I was (sort of) a somebody now. I had an office. There were plenty of folks in the department above me, more skilled than me, flat-out smarter than me, with swankier offices, accolades, and cock-sure attitudes to prove it all. In spite of this, I was determined to reach for the top. I needed to run the show, someday, because now I saw the big picture, the long run, the things the future held in store for ConAgra. Spraying grain—that sort of thing couldn't fly in the coming age of genetic modification. This company needed a moral compass—I fit the bill.

The details of my rise to the top are not important. No one, not even Orville, a man with an eternity to spare, wants to hear a million tales of team management, paperwork, and ass-kissery. What's important: at the end of it, I was 47. I was a very rich somebody. ConAgra had become a paragon of responsible productivity, largely by my hand. Finally, in what seemed to me a terrible twist of fate, I had grown disillusioned.

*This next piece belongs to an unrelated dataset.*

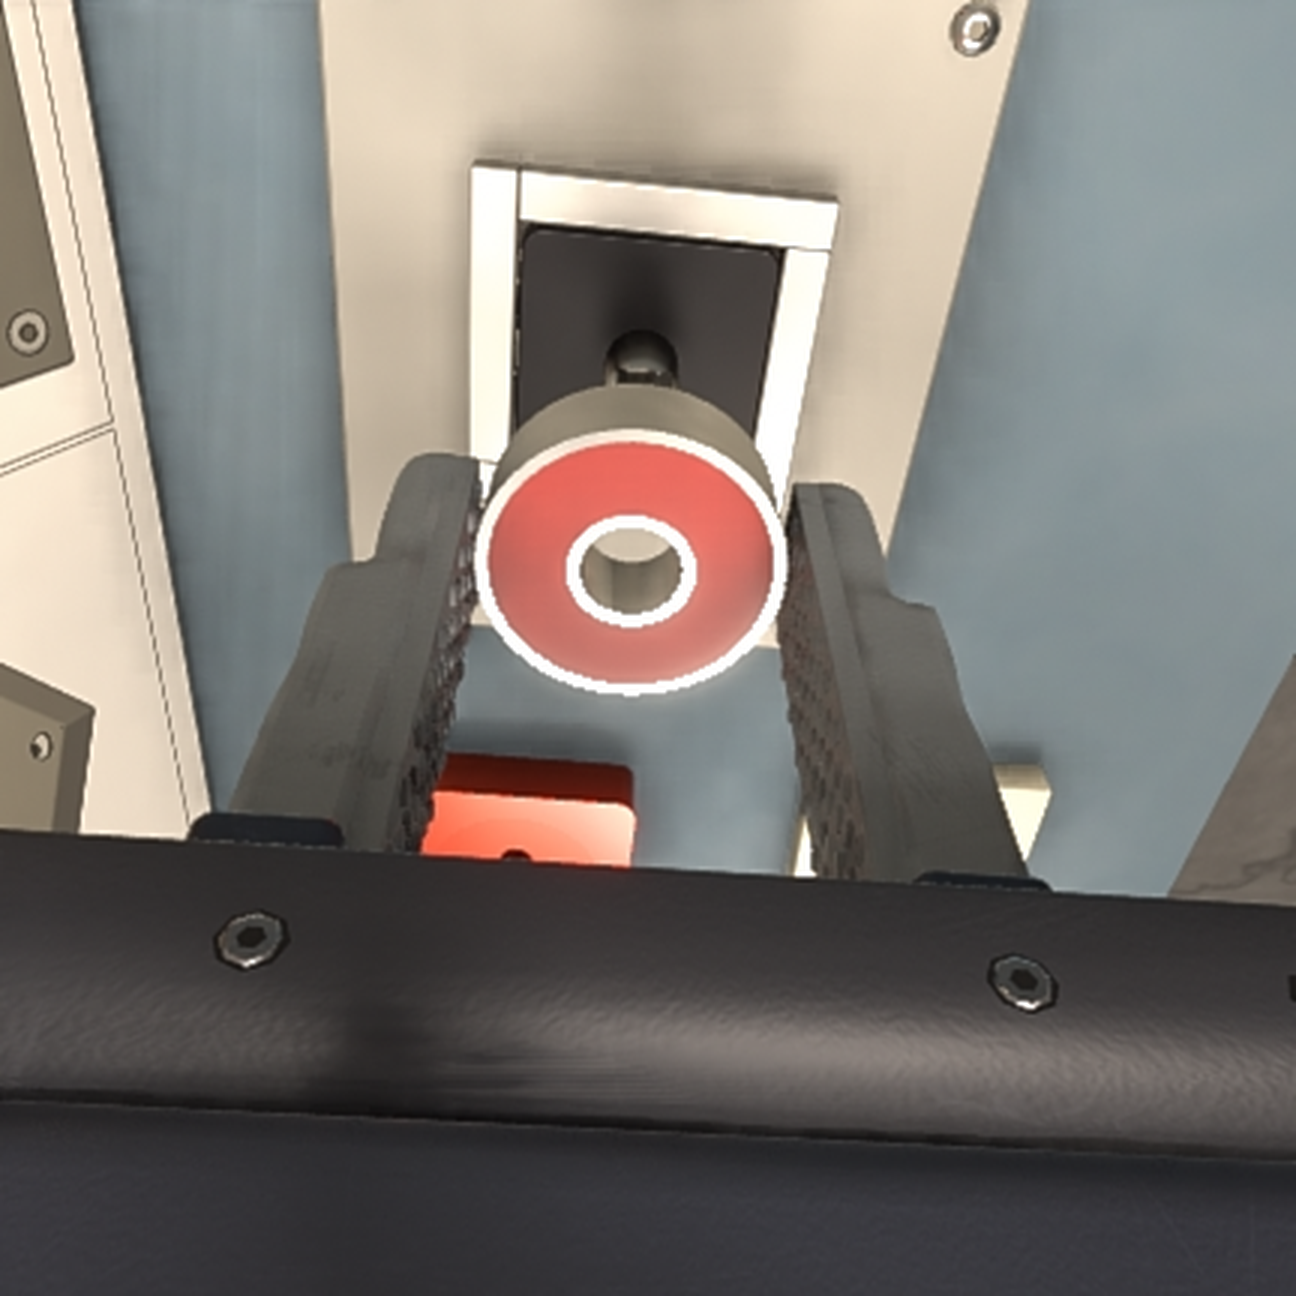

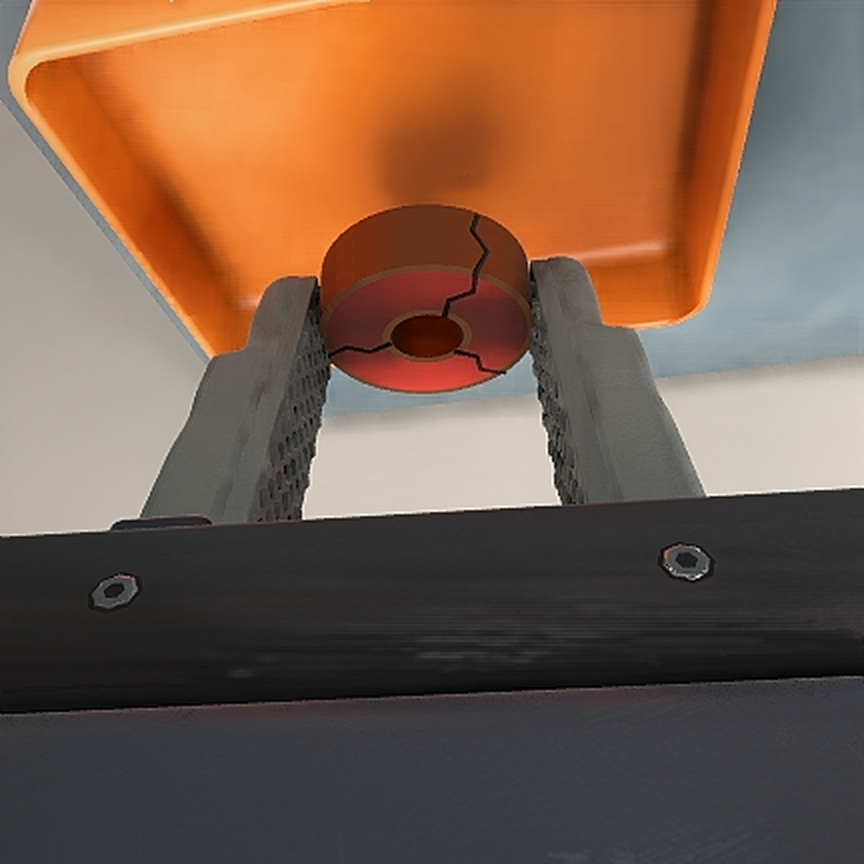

The money was fun. And I had so much, it could change the world. I don't mean a "personally finance a cure for cancer" level of change; more along the lines of funding an ad campaign to implant an idea of my choosing into a dozen million minds. But nothing on that scale happened. Multimillionaires are rarely without odd habits, and I was no exception. Buying everything in a vending machine, but never taking any of it out, instead leaving it all inside the machine in a heap—that was a fun trick. Nonchalantly tossing Benjamins to buskers and panhandlers, not even stopping to witness their reactions—another. However, the hollowness was impossible to deny. Such a staunch proponent of moral business practice should hold himself to a higher standard, I'd think to myself. And yet, each day, cash flowed without consequence. I couldn't muster anything real.

In 2048, I retired. I couldn't put on the suit anymore. I couldn't sign the checks anymore. Just reading my job description, I couldn't shake the dishonesty. My second-in-command took my place and my non-vital assets. I never asked or looked into what he did with them.

In the following decades, I withdrew further and further from modern society. Having given up my greatest opportunity to change it, I saw no gains in remaining a member. Staying would only expose me to problems I could no longer address. Where I could, I resisted and evaded the ceaseless marching-on of technology. But by 2095, I was residing in a hospital bed, as weak, old, and alone as the worst stereotypes portray fogeys.

I don't know what sort of funeral I received, if any. Who would have held it? At some point, somebody must have put me in a suit, though, since that's what I'm wearing now. And forever.